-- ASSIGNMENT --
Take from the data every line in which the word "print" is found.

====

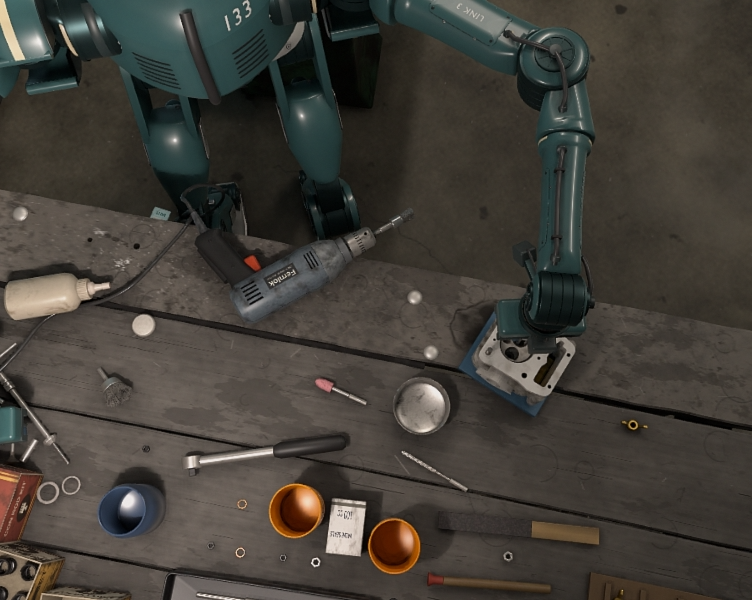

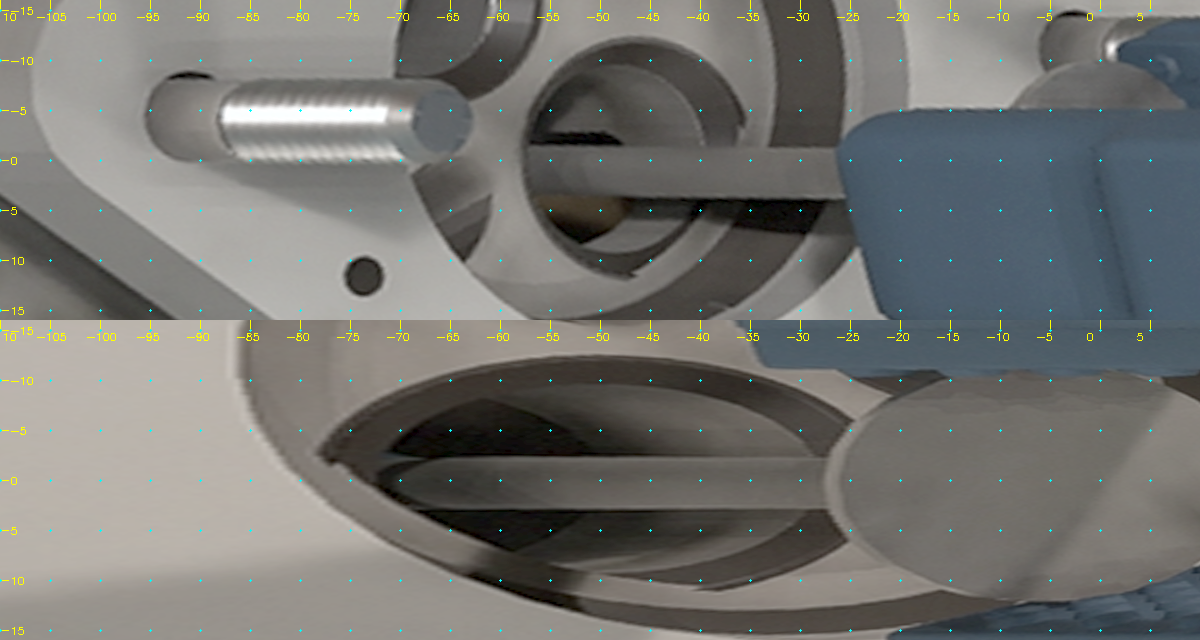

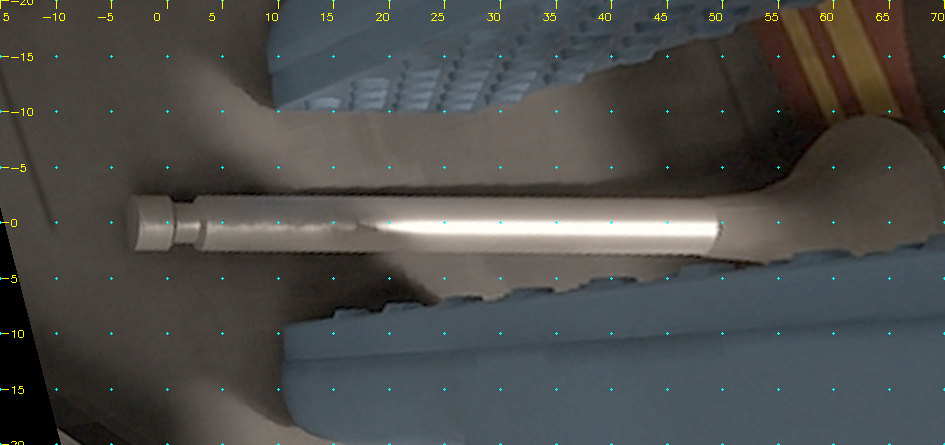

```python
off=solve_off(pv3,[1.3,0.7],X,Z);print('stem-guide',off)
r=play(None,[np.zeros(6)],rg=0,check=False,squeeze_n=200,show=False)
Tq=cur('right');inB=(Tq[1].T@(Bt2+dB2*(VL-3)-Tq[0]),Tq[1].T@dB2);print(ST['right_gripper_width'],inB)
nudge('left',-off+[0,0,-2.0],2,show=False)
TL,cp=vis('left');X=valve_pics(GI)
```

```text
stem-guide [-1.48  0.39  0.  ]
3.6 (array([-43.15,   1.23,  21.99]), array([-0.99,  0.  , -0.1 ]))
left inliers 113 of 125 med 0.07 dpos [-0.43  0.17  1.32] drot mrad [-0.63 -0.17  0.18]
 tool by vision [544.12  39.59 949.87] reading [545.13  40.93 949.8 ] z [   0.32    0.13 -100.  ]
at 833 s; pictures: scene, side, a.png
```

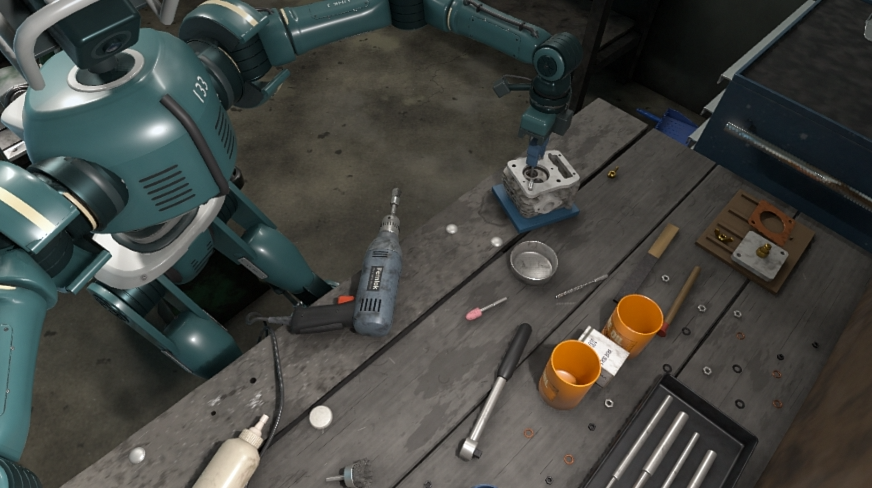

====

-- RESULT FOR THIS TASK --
off=solve_off(pv3,[1.3,0.7],X,Z);print('stem-guide',off)
Tq=cur('right');inB=(Tq[1].T@(Bt2+dB2*(VL-3)-Tq[0]),Tq[1].T@dB2);print(ST['right_gripper_width'],inB)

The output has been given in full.